Speaker: Thomas E. Ewing, Frontera Exploration Consultants

Topic: Late Paleozoic Tectonic Setting of the Eastern Shelf: From Faulted Ouachita Foredeep to Intracratonic Basin Flank within the Ancestral Rocky Mountains

Abstract:

Although the Eastern Shelf of the West Texas (Permian) Basin has only a few recognized structural elements, it lies within the broad Late Paleozoic framework of the Ancestral Rocky Mountains (ARM), as well as on the fringe of Ouachita orogenic foredeep basins. Both Ouachita and ARM uplifts have shed sediment into the area.

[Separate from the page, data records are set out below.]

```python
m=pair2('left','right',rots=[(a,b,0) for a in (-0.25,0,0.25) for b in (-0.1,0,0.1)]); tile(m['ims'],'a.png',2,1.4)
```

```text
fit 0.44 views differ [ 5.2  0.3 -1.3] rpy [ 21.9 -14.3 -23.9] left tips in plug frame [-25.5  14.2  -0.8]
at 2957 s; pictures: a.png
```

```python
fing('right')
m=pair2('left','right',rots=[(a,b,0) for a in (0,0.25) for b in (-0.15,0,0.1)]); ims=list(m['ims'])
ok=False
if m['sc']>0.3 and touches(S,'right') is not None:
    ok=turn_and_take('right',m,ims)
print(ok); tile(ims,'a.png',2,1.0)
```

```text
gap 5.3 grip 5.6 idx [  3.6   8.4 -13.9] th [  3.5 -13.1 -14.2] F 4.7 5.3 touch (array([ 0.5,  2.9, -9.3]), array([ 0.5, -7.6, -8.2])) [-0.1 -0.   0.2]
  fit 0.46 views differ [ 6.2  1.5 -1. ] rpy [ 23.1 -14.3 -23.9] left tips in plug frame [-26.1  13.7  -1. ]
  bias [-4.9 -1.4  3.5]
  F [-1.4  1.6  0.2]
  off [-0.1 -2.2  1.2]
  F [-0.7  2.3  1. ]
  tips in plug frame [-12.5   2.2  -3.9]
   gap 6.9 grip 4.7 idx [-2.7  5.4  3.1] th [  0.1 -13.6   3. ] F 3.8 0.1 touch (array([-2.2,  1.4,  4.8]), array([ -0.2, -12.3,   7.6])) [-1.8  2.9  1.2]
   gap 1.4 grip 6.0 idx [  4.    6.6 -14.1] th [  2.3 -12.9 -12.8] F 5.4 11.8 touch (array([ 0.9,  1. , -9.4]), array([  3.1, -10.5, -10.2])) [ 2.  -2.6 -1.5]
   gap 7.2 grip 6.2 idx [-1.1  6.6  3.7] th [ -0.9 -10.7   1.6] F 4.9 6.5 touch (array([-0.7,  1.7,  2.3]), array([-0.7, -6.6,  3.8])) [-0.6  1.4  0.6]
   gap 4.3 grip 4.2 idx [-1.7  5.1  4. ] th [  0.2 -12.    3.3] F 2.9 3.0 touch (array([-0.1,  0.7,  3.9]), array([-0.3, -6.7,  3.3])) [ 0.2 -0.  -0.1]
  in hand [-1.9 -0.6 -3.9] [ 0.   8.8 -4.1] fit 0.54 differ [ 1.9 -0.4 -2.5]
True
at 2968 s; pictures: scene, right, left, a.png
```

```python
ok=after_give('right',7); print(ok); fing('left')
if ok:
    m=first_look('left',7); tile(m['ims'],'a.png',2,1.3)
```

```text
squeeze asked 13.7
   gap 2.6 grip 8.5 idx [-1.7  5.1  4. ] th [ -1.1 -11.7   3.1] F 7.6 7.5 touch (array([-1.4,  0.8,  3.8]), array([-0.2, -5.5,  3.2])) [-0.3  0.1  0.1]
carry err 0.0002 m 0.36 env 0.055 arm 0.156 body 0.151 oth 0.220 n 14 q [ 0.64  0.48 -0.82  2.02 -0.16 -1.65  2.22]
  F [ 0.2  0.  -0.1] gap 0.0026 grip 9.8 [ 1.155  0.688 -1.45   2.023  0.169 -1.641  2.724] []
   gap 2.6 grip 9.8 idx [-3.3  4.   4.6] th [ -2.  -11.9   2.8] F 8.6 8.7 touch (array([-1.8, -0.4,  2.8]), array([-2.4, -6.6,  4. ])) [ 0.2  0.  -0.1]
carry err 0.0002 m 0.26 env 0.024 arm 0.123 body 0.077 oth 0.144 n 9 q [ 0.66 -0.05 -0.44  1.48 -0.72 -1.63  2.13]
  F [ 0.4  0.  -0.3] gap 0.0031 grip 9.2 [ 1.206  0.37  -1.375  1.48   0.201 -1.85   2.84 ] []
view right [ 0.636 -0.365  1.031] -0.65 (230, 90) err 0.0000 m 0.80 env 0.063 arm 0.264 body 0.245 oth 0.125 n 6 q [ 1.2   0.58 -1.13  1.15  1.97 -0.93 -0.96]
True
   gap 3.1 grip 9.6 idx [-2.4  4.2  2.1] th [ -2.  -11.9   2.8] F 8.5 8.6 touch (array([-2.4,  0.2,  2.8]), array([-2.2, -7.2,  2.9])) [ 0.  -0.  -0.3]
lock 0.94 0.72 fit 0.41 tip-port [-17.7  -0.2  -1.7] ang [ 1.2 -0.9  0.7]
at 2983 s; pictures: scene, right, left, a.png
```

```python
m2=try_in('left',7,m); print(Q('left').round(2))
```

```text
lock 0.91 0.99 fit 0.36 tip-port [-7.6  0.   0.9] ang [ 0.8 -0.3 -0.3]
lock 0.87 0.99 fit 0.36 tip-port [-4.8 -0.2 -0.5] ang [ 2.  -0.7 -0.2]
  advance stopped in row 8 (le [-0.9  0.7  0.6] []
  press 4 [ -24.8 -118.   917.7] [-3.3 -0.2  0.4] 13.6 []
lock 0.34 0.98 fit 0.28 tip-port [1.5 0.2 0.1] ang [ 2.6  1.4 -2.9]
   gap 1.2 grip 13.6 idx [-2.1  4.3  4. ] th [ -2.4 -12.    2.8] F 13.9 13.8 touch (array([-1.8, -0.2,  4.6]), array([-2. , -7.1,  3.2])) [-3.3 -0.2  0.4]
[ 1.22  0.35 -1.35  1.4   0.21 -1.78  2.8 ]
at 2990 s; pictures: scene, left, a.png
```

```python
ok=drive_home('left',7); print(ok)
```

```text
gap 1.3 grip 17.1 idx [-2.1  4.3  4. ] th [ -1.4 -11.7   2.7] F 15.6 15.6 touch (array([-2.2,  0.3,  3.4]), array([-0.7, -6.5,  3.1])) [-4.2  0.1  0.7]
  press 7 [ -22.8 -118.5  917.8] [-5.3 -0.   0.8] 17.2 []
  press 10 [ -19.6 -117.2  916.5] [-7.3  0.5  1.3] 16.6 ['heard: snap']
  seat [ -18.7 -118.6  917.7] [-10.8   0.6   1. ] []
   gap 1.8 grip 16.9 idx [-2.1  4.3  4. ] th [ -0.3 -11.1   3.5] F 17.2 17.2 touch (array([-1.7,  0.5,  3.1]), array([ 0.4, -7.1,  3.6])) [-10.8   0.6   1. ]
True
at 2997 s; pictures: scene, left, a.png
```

            In Early Pennsylvanian time, the area was located on the forebulge of the Fort Worth Basin, a foredeep basin that developed beneath and west of the advancing Ouachita thrust sheets. Early Pennsylvanian strike-slip fault systems also occur in the area, notably the Fort Chadbourne and Matador/Red River systems. Foredeep-related subsidence continued into Late Pennsylvanian time, advancing or broadening westward. Uplift of the Wichita ARM axis to the north probably occurred throughout the Pennsylvanian, as seen on its better-dated northern flank.

            Beginning in mid-Pennsylvanian time, the West Texas Basin began to subside as an intracratonic basin with its center near Pecos, Texas; this subsidence continued throughout the Permian, overlapping but outlasting ARM deformation. The Eastern Shelf was tilted westward (forming the Bend Arch as mapped today), and a high-relief carbonate/clastic shelf margin developed that bounded the deep-water Midland Basin from Missourian through Leonardian time. A small amount of additional westward tilting took place in the Mesozoic (probably as rift-flank uplift to Gulf-forming extension), forming the regional sub-Albian truncation evident in surface map patterns.

            Hydrocarbon generation and migration were controlled by the successive tectonic regimes. Most Pennsylvanian hydrocarbon reservoirs were probably sourced by updip migration from the Midland Basin either in the late Permian or the early Mesozoic. However, Mississippian source rocks were locally important, with lateral migration from the Fort Worth depocenter and vertical migration along the Red River axis possibly charging significant accumulations.

Bio:

Dr. Thomas Ewing is a geoscientist with over 40 years of experience in hydrocarbon exploration and research. He is a Registered Professional Geoscientist in the State of Texas (#1320) and the State of Louisiana (#468) and an AAPG/DPA Certified Petroleum Geologist (#4538), and holds certification #1610 from SIPES.

 He received a B.A. in Geology from the Colorado College (1975), an M.S. in Geochemistry from New Mexico Institute of Mining and Technology (1977), and a Ph.D. in Geological Sciences from the University of British Columbia (1981).

Dr. Ewing was a research geologist for four years at the Texas Bureau of Economic Geology in Austin, where he served as a co-author of the “Atlas of Texas Oil Reservoirs”, and compiled the Tectonic Map of Texas.  Since 1985 he has been an owner of Frontera Exploration Consultants, Inc., a San Antonio-based geoscience consulting company. He worked with Venus Oil and Venus Exploration from 1985 to 2005 as staff consultant and Senior Explorationist, playing a main role in its successful exploration in the Yegua Trend of the Gulf Coast Basin and elsewhere in Texas.

Dr. Ewing has served in many offices in AAPG and its Divisions, He served as Vice-President for Sections of AAPG (2012-14). He received Honorary Membership in the South Texas Geological Society in 2009, Honorary Membership in the GCAGS in 2010, AAPG Distinguished Service Award, and BEG Alumnus of the Year in 2011. Most recently he has completed service as President of the GCAGS (2016-2017). In 2018 he was awarded the “Don Boyd Medal for Excellence in Gulf Coast Geology” from the GCAGS (Gulf Coast Association of Geological Societies), their highest award, and this year has been selected for Honorary Membership in AAPG.

Tom has spoken extensively at local, regional, and national geological meetings and published nearly 100 papers and abstracts. Among other awards, he has received the AAPG Levorsen Award three times, twice in Gulf Coast Section and once in Southwest Section. He has written articles on Gulf Coast geology and hydrocarbons, the geology and tectonics of Texas, and history and urban geology of the San Antonio area. He wrote the popular guidebook “Landscapes, Water and Man: Geology and Man in the San Antonio Area” published by the South Texas Geological Society in 2008. In 2016, Dr. Ewing completed “Texas Through Time”, an illustrated book and website on the geologic history and earth resources of Texas published by the Bureau of Economic Geology. Subsequently, he has authored chapters on the tectonic evolution of the Permian Basin (Ruppel volume) and on the geological development of the Gulf of Mexico Basin (with W.E. Galloway).

 In his spare time, he directs a 50-voice German men’s chorus, the San Antonio Liederkranz.